Всё обрушилось на него с непередаваемой силой. Вадим стоял среди знакомых лиц – старых друзей отца, его коллег и всей семьи, но никто не мог заметить, как он потерялся в этом мире. Он отстранился от всех, словно попав в иллюзию, где слезы и осуждающие взгляды сливались в одну непрерывную тягучую нить, за которой не видно было дна.
Светлые шары облаков прокрались сквозь окна крематория, озаряя прохладное пространство пятнами света. Вадим прикрыл глаза под солнцезащитными очками, впитывая тепло как единственный шанс забыть, хотя бы на мгновение, о колючем холоде и угнетении, которое сжало его сердце в тиски. Он будто бы снова оказался в детстве, когда его отец, с улыбкой на губах, забрасывал его мячом в солнечную синеву их маленького двора.
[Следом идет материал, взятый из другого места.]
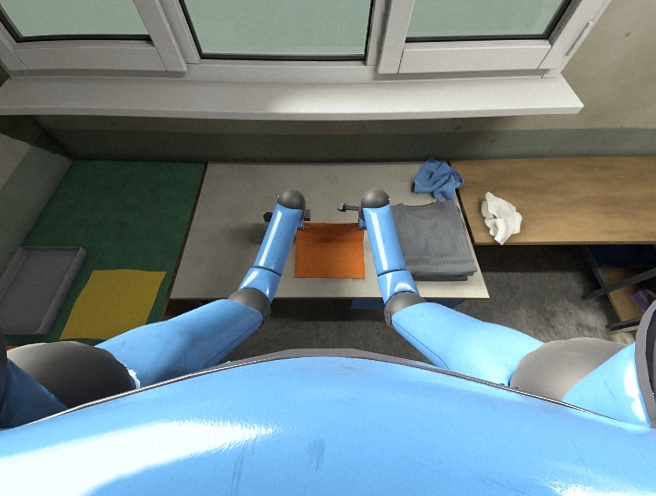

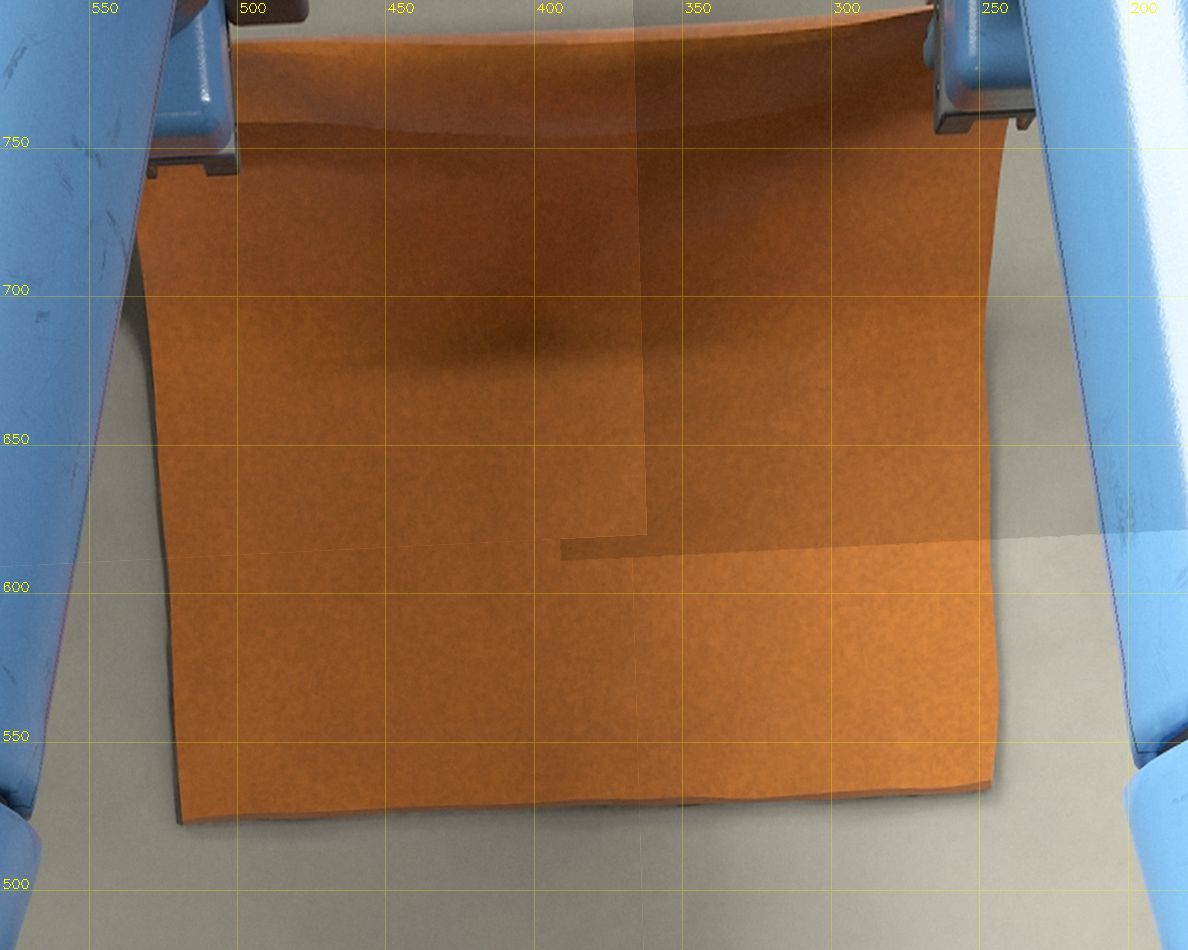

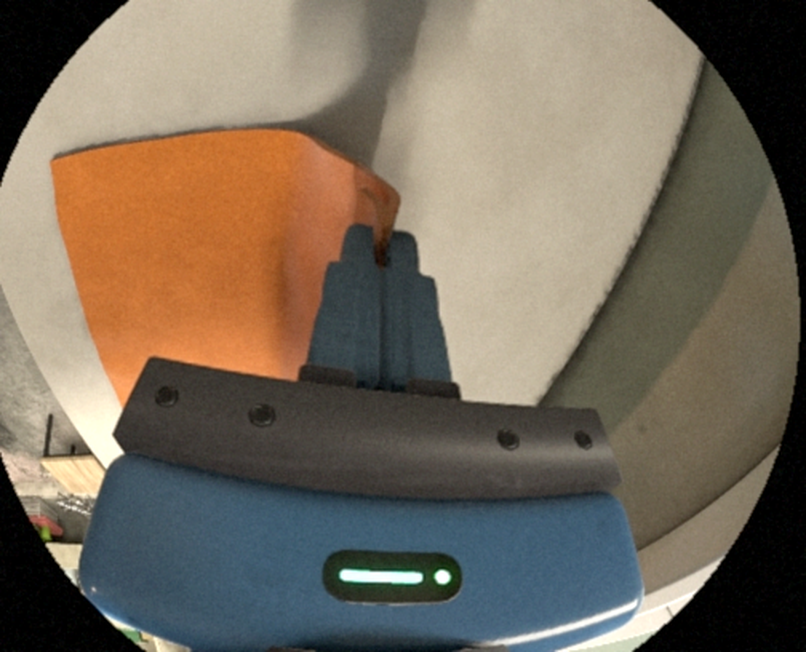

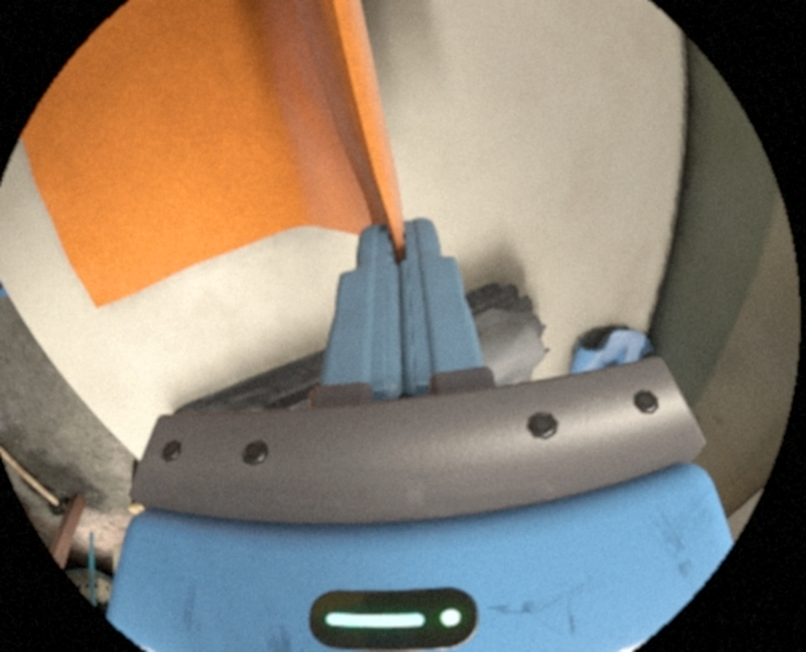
Запах травы и свежего ветра, смех, смешанный с беззаботностью. Он открыл глаза, – Почему, папа? – только и смог произнести он, пытаясь сдерживать слезы. В его мыслях, они текли по его щекам, оставляя за собой соленые дорожки памяти, пронзенные ненавистью к времени. Холодный ветер снова обуревал его, безжалостно обдувал. В этом мгновении ему стало ясно, что именно холод был его единственным спутником в этом прощании.
В Ритуальном зале, Вадим попытался что-то сказать про отца. Все скорбящие в зале, притихли и смотрели только на его фигуру. Но ком в горле, не давал даже вымолвить, ни одного звука. С трудом, преодолев волнение, огромное чувство утраты, Вадим всё же настроил себя на небольшую речь. Сын хотел, чтобы его слова были сильными, чтобы они заставили слезу тронуть отца, но вместо этого он лежал неподвижно, с закрытыми глазами. Старый ритуальный зал наполнился приглушённым светом. Мягкий свет ламп, отражающийся от красно-черного покрытия гроба, создавал атмосферу прощания, трепетной заботы и горечи. Вадима, расчистил горло, вдыхая с трудом, как будто каждый вдох чья-то могила, забирал частичку его души. За спиной стояли его мать, дочь, родные, друзья, коллеги, которые пришли выразить свои соболезнования.
Каждое лицо, каждое выражение полнило сердце мукой и потерей. С дрожащими руками Вадим поднял глаза на гроб. Внутри него раздавалось эхо воспоминаний, которые искали выхода. Он сделал шаг вперёд, его голос немного дрожал.
– Отец… – начал он, сглатывая ком. – Порой нам кажется, что время может остановиться. Мы верим, что любимые люди всегда будут рядом, даже когда мы не понимаем,… не осознаем.
Его ладони сомкнулись, он прижал их к груди. В толпе послышались тихие всхлипы. Вадим взглянул на всех собравшихся, по лицам можно было прочитать ту же боль.
– Ты был для меня не просто отцом, – продолжал он, – Ты был моим компасом. Твоя улыбка могла освещать самые тёмные дни. Я помню, как ты рассказывал мне истории о том, как вырос, как проходил сквозь трудности. Каждый урок, каждая шутка – всё это теплится во мне, как огонь.
Слёзы начали скапливаться на глазах под солнечными очками, но Вадим не останавливался. Он выбрал этот момент, чтобы поделиться тем, что всегда нуждалось в том, чтобы быть услышанным.
– Мы много спорили, – добавил он с горькой улыбкой, – Иногда это были негромкие споры о мелочах, а иногда – серьезные разговоры о будущем. Но даже когда наши мнения расходились, ты всегда слушал. Ты становился моим защитником, моим учителем, моим другом.
Свет от ламп ярче отражался от гроба; Вадим опустил голову вниз, закрывая глаза, вспоминая умиротворяющий голос отца.
– Я хочу, чтобы ты знал, – продолжал он, – Я не одинок и не потерян. Я буду беречь всё, чему ты меня научил, и каждую улыбку, каждую шутку, каждое воспоминание о тебе.